Of Tools and Hype

I have been doing a few tool reviews on this blog previously. This post can be seen as a sort of a tool review as well – although the main point is in reviewing approaches to marketing the tools rather than the tools themselves. After all, a tool is only worth as much as your creative approach to using it.

Recently, some people have been pitching a certain piece of software called G Sneak. Sure somebody is pitching something every day – but because I was interested in what’s going on in the tools market I thought I’d check it out. Now, their sales page is all hype and gives you no info whatsoever of what it is, or what it does, or what principle it uses. Just the hype. OK I thought, since they mention a moneyback guarantee what do I have to lose – and bought it.

I regretted it immediately. All their system is, is a control panel for a bunch of blogs should you wish to create them, where you enter all your details manually each time you make a blog, plus a few small additions such as a utility for sending the posts over to the blogs and the like. Before you buy they try 50 times to push down your throat bigger plans, or additional software from other vendors, etc. Their member area is loaded with very very basic newbie guides (such as how to buy a domain) and tons of ads of other tools/ebooks/make money online systems. Very lame. I could probably post a trick letting you buy their stuff for $29 instead of $37 but I do not advise buying it at all as it does virtually nothing you wouldn’t be able to do without it. Good thing they sell via Clickbank which facilitates the process of getting a refund.

On the other hand, there is SENuke. Same kind of a long long sales page – but you got everything you would want to see: screenshots, functionality description, videos showing the tool in action… Yet, the page is simple enough for a newbie to understand, too. Does it sell? – you bet it does. Does it deliver? – totally! You know what you will find inside, you know why you want this tool, and you know what to expect from it.
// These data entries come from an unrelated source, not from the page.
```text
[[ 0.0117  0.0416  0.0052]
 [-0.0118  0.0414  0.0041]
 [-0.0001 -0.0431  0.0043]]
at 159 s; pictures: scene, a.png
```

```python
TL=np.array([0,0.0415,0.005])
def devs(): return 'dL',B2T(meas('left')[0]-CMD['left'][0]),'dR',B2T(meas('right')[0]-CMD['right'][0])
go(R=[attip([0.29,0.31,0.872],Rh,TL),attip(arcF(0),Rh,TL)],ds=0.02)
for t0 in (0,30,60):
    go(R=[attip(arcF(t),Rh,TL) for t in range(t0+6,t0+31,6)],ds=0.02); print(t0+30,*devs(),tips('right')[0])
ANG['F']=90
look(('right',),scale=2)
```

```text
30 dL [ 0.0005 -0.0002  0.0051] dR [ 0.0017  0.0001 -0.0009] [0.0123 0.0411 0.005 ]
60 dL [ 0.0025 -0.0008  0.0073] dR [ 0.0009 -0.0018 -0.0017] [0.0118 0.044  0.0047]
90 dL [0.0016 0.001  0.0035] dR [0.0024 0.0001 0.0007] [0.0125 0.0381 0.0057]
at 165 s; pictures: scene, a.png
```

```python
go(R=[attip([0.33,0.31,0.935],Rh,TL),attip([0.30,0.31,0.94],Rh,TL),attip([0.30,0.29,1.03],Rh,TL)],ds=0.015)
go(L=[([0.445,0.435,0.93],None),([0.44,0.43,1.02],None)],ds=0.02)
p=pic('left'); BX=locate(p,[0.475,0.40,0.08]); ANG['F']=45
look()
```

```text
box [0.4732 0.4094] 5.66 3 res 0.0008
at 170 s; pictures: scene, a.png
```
Moreover, you even get to download a free trial version. (BTW I can’t wait to see the new version come out)

Again, the effectiveness of any tool depends on how you use it (don’t be a dumb spammer, in other words). But generally, a tool claiming to cover all the ins and outs of your online money making process should (1) have a sales page explaining how it is going to do that and (2) probably cost a bit more than $20-30 one-time fee.

Disclaimer: this post has no affiliate links although it probably should.